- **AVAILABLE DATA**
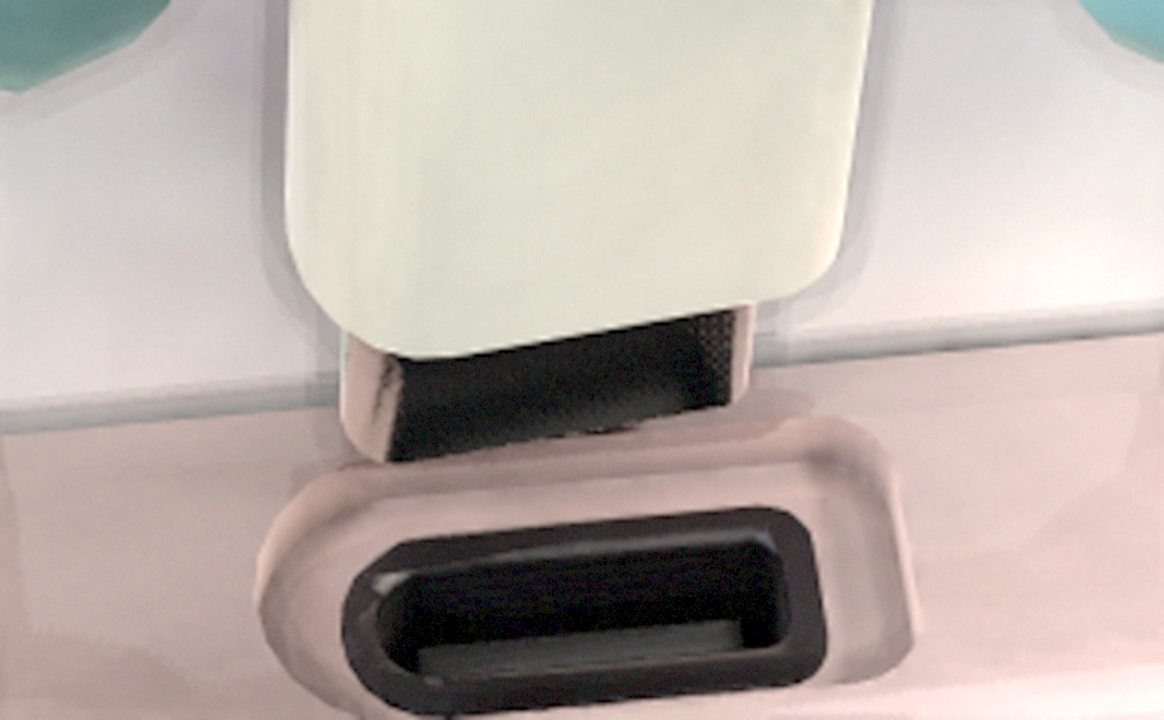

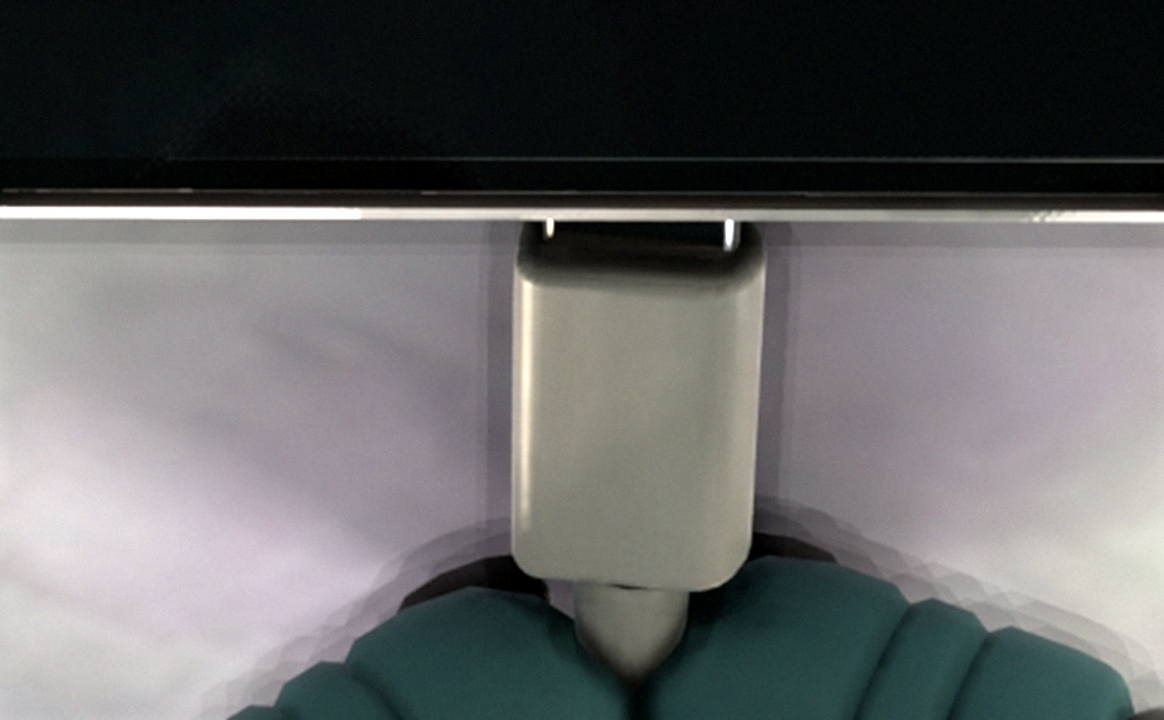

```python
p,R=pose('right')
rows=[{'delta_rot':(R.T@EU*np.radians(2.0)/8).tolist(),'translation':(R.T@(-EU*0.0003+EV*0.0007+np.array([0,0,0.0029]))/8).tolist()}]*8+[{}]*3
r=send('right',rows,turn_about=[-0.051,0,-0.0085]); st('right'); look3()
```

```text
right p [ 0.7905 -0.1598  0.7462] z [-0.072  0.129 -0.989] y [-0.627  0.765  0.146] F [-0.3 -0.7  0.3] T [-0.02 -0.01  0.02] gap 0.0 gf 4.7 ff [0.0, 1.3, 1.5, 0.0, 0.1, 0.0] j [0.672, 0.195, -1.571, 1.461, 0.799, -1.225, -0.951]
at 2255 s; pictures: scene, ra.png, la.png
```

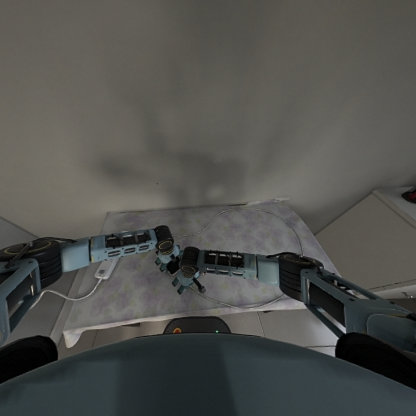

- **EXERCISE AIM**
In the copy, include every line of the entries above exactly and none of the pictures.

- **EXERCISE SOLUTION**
```python
p,R=pose('right')
rows=[{'delta_rot':(R.T@EU*np.radians(2.0)/8).tolist(),'translation':(R.T@(-EU*0.0003+EV*0.0007+np.array([0,0,0.0029]))/8).tolist()}]*8+[{}]*3
r=send('right',rows,turn_about=[-0.051,0,-0.0085]); st('right'); look3()
```

```text
right p [ 0.7905 -0.1598  0.7462] z [-0.072  0.129 -0.989] y [-0.627  0.765  0.146] F [-0.3 -0.7  0.3] T [-0.02 -0.01  0.02] gap 0.0 gf 4.7 ff [0.0, 1.3, 1.5, 0.0, 0.1, 0.0] j [0.672, 0.195, -1.571, 1.461, 0.799, -1.225, -0.951]
at 2255 s; pictures: scene, ra.png, la.png
```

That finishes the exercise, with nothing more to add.